AMASYA (İHA) - Ramazan ayında beslenmeye ve öğünlere iki kat daha dikkat edilmesi gerektiğini söyleyen Amasya Sağlık Müdürlüğü Diyetisyeni Saliha Işık, "Ramazanda uzun süren açlık sonrası metabolizma az enerji harcar, hareketler yavaşlar, bazal metabolizma hızı düşer. Bu nedenle doğru beslenme programı uygulanmazsa kilo alımı kaçınılmaz olur ve halsizlik, tansiyon düşmesi, yorgunluk, mide sorunları gözlenir" dedi.
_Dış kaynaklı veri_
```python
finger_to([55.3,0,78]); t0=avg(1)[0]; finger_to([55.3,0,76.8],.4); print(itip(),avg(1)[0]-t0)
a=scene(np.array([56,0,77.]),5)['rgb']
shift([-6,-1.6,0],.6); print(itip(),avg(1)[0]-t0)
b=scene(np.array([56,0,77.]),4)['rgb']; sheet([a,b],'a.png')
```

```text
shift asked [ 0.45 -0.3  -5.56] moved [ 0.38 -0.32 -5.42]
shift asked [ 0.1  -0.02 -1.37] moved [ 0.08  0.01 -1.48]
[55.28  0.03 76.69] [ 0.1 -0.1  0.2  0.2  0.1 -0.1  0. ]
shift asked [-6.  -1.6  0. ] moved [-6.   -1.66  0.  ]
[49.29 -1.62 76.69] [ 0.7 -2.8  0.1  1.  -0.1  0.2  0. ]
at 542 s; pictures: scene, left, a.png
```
Ramazan ayında amacın yeterli ve dengeli beslenmeyi sağlayabilmek olduğunu belirten Diyetisyen Saliha Işık, Ramazan'da öğün sayısının 4 ya da 5 olacak şekilde düzenlenmesinin vücut için daha sağlıklı olacağını, en önemli öğünün ise sahur olduğu ve mutlaka sahura kalkılması gerektiğini söyledi. Sahura kalkmadan oruç tutan kişilerde baş ağrısı, halsizlik, yorgunluk gibi rahatsızlıkların gözlendiğini ifade eden Diyetisyen Saliha Işık, "Bütün gün süren açlık nedeni ile vücudun harcadığı enerji azalır ve buna bağlı olarak kilo artışı ve vücutta yağlanma gözlenir. Sahur zamanı süt, yoğurt, ayran, peynir, zeytin, yumurta, söğüş sebze, kepekli ekmekten ve eğer mümkünse ızgara tavuktan oluşan proteinden zengin besinler tercih edilmelidir. Protein içeren besinler mide de daha uzun süre kaldığından dolayı uzun süreli tokluk sağlar, çok yağlı besinler tüketilmesi ise aç kalan vücudunuzda daha fazla yağ depolanmasına neden olur" diye konuştu.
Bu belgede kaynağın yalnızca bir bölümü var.